Fonda didn’t mince her words in a news conference at the U.N. on Feb. 21: “Not even dogs poop in their own kennel because they know that the kennel provides security and a home for them. We’re pooping in our own kennel. We’re supposed to be so smart. We’re destroying things we don’t even understand.”

For Fonda, the issue evokes the same activist fervor that led to her Fire Drill Fridays rallies around climate activism. As she told reporters last week, growing up in Santa Monica, California, imparted a lifelong love for the ocean. She's gone scuba diving at the Great Barrier Reef in Australia, the Galápagos Islands in Ecuador, as well as in the Caribbean and other parts of the world.

“I’ve swum with some of the most magnificent creatures, and I know that they may very well be more intelligent than me,” Fonda said. “And I love them, and I think that we should all understand that we’re talking about saving the last great wild animals that are hunted for food.”

Delivering the petition along with Fonda was Anta Diouf, a community leader in Senegal representing fisherwomen and processors from the region. “We female fish processors and the fishing communities we belong to are facing real challenges because of fish resource scarcity," she said. "Fishermen who supply fish to us risk their lives at sea as a result of such scarcity. The ocean is a world heritage when it is protected,” asking negotiators to “conclude this treaty for the sake of protecting our oceans, lives and jobs.”

If signed, this would be the world’s first treaty on the ocean’s biological diversity, a series of talks set in motion with a 2018 agreement by world leaders to draft an internationally legally-binding agreement under the 1982 U.N. Convention on the Law of the Sea.

While there is growing global support for protecting the high seas, the major sticking point has been ensuring the ocean treaty has sufficient financing for not only establishing but also managing new marine protected areas (MPAs). An analysis by Blue Nature Alliance found that protection, management, and monitoring of MPAs covering 30 percent of the ocean could cost the global community up to $7 billion in establishment costs and slightly more than $1 billion in annual operating costs.

The financing issue stalled an earlier round of ocean treaty talks in August, along with differences among countries over sharing the proceeds of “marine genetic resources” that are used in pharmaceuticals and other industries.

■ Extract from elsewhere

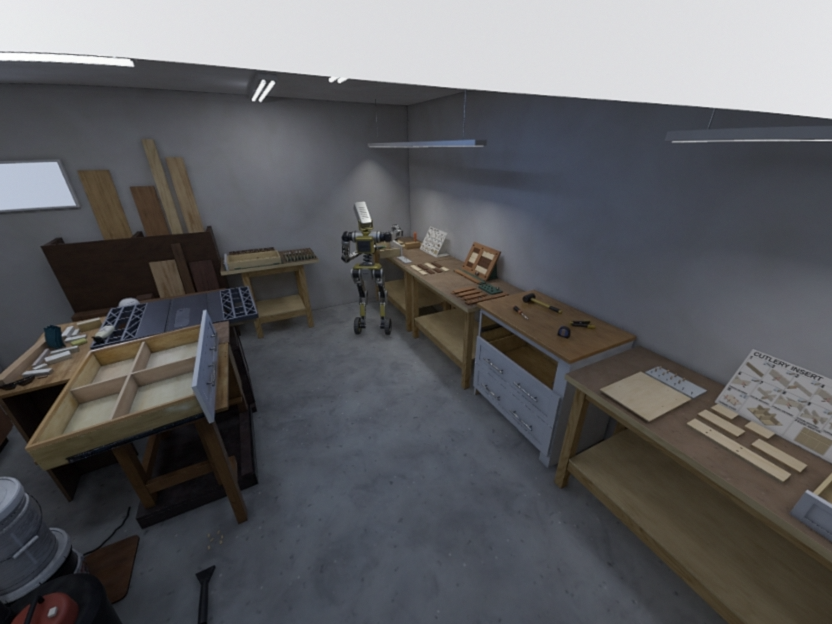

The hope is that the tide will finally turn for oceans that are getting hotter, more acidic and less oxygen-rich, as the U.N.’s climate scientists have reported. Marine ecosystems face increasing threats from seaborne plastic waste, unsustainable fishing practices and other man-made stresses. 

Something has to give, and Fonda and the millions of global citizens giving their support to the U.N. Ocean Treaty are saying the time is now.

Image © Stephanie Keith / Greenpeace (press use only)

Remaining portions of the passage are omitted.